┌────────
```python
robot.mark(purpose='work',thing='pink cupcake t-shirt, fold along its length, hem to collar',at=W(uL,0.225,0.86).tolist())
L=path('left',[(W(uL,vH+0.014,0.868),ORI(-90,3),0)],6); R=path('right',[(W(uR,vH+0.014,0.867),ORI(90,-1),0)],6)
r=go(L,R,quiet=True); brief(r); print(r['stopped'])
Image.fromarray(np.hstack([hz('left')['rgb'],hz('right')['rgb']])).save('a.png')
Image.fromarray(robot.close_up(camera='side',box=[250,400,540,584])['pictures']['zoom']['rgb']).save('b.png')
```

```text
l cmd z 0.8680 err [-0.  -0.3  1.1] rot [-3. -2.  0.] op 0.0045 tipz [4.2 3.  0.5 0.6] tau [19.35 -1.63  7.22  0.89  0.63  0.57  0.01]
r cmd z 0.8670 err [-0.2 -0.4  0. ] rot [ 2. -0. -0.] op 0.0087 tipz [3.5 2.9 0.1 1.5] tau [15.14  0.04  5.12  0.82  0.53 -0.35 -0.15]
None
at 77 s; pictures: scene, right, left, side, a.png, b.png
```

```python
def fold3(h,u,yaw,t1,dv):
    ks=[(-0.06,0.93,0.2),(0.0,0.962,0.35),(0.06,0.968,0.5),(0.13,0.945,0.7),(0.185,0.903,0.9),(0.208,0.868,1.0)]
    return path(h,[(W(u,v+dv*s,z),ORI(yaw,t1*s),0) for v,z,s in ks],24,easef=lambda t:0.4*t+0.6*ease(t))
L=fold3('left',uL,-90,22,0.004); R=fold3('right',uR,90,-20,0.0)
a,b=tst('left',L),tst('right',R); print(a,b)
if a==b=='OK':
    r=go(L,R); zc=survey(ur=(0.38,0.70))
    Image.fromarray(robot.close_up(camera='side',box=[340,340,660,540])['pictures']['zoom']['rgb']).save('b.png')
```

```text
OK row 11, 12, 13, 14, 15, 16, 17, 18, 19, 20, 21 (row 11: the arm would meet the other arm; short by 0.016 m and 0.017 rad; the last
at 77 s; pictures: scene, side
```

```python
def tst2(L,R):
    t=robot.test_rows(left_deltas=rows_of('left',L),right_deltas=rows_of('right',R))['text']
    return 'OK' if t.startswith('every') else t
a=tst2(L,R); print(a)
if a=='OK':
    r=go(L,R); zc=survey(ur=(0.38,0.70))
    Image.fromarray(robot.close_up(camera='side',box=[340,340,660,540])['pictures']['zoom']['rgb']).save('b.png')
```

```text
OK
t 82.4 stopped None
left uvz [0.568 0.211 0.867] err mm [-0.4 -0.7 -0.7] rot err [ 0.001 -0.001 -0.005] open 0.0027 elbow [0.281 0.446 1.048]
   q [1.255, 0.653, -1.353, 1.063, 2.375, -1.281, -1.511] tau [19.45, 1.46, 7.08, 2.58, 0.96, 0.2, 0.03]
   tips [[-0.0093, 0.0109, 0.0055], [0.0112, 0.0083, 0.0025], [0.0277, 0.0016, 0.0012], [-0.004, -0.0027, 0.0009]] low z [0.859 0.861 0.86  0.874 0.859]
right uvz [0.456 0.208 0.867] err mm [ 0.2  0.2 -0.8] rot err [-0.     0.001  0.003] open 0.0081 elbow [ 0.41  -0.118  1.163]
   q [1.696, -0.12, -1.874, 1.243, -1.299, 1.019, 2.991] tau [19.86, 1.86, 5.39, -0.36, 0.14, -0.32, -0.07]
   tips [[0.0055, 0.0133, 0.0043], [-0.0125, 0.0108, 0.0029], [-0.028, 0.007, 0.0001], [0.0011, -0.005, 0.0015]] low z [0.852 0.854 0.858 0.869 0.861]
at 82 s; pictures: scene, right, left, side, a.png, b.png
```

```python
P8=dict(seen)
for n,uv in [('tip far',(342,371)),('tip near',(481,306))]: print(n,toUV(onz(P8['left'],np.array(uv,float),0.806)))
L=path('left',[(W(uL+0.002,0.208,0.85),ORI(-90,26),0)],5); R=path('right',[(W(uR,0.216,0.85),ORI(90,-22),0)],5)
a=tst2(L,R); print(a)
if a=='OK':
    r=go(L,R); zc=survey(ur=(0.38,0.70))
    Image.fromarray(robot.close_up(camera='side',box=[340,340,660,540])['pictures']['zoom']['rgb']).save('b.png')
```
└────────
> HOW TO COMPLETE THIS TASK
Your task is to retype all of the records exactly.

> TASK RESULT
```python
robot.mark(purpose='work',thing='pink cupcake t-shirt, fold along its length, hem to collar',at=W(uL,0.225,0.86).tolist())
L=path('left',[(W(uL,vH+0.014,0.868),ORI(-90,3),0)],6); R=path('right',[(W(uR,vH+0.014,0.867),ORI(90,-1),0)],6)
r=go(L,R,quiet=True); brief(r); print(r['stopped'])
Image.fromarray(np.hstack([hz('left')['rgb'],hz('right')['rgb']])).save('a.png')
Image.fromarray(robot.close_up(camera='side',box=[250,400,540,584])['pictures']['zoom']['rgb']).save('b.png')
```

```text
l cmd z 0.8680 err [-0.  -0.3  1.1] rot [-3. -2.  0.] op 0.0045 tipz [4.2 3.  0.5 0.6] tau [19.35 -1.63  7.22  0.89  0.63  0.57  0.01]
r cmd z 0.8670 err [-0.2 -0.4  0. ] rot [ 2. -0. -0.] op 0.0087 tipz [3.5 2.9 0.1 1.5] tau [15.14  0.04  5.12  0.82  0.53 -0.35 -0.15]
None
at 77 s; pictures: scene, right, left, side, a.png, b.png
```

```python
def fold3(h,u,yaw,t1,dv):
    ks=[(-0.06,0.93,0.2),(0.0,0.962,0.35),(0.06,0.968,0.5),(0.13,0.945,0.7),(0.185,0.903,0.9),(0.208,0.868,1.0)]
    return path(h,[(W(u,v+dv*s,z),ORI(yaw,t1*s),0) for v,z,s in ks],24,easef=lambda t:0.4*t+0.6*ease(t))
L=fold3('left',uL,-90,22,0.004); R=fold3('right',uR,90,-20,0.0)
a,b=tst('left',L),tst('right',R); print(a,b)
if a==b=='OK':
    r=go(L,R); zc=survey(ur=(0.38,0.70))
    Image.fromarray(robot.close_up(camera='side',box=[340,340,660,540])['pictures']['zoom']['rgb']).save('b.png')
```

```text
OK row 11, 12, 13, 14, 15, 16, 17, 18, 19, 20, 21 (row 11: the arm would meet the other arm; short by 0.016 m and 0.017 rad; the last
at 77 s; pictures: scene, side
```

```python
def tst2(L,R):
    t=robot.test_rows(left_deltas=rows_of('left',L),right_deltas=rows_of('right',R))['text']
    return 'OK' if t.startswith('every') else t
a=tst2(L,R); print(a)
if a=='OK':
    r=go(L,R); zc=survey(ur=(0.38,0.70))
    Image.fromarray(robot.close_up(camera='side',box=[340,340,660,540])['pictures']['zoom']['rgb']).save('b.png')
```

```text
OK
t 82.4 stopped None
left uvz [0.568 0.211 0.867] err mm [-0.4 -0.7 -0.7] rot err [ 0.001 -0.001 -0.005] open 0.0027 elbow [0.281 0.446 1.048]
   q [1.255, 0.653, -1.353, 1.063, 2.375, -1.281, -1.511] tau [19.45, 1.46, 7.08, 2.58, 0.96, 0.2, 0.03]
   tips [[-0.0093, 0.0109, 0.0055], [0.0112, 0.0083, 0.0025], [0.0277, 0.0016, 0.0012], [-0.004, -0.0027, 0.0009]] low z [0.859 0.861 0.86  0.874 0.859]
right uvz [0.456 0.208 0.867] err mm [ 0.2  0.2 -0.8] rot err [-0.     0.001  0.003] open 0.0081 elbow [ 0.41  -0.118  1.163]
   q [1.696, -0.12, -1.874, 1.243, -1.299, 1.019, 2.991] tau [19.86, 1.86, 5.39, -0.36, 0.14, -0.32, -0.07]
   tips [[0.0055, 0.0133, 0.0043], [-0.0125, 0.0108, 0.0029], [-0.028, 0.007, 0.0001], [0.0011, -0.005, 0.0015]] low z [0.852 0.854 0.858 0.869 0.861]
at 82 s; pictures: scene, right, left, side, a.png, b.png
```

```python
P8=dict(seen)
for n,uv in [('tip far',(342,371)),('tip near',(481,306))]: print(n,toUV(onz(P8['left'],np.array(uv,float),0.806)))
L=path('left',[(W(uL+0.002,0.208,0.85),ORI(-90,26),0)],5); R=path('right',[(W(uR,0.216,0.85),ORI(90,-22),0)],5)
a=tst2(L,R); print(a)
if a=='OK':
    r=go(L,R); zc=survey(ur=(0.38,0.70))
    Image.fromarray(robot.close_up(camera='side',box=[340,340,660,540])['pictures']['zoom']['rgb']).save('b.png')
```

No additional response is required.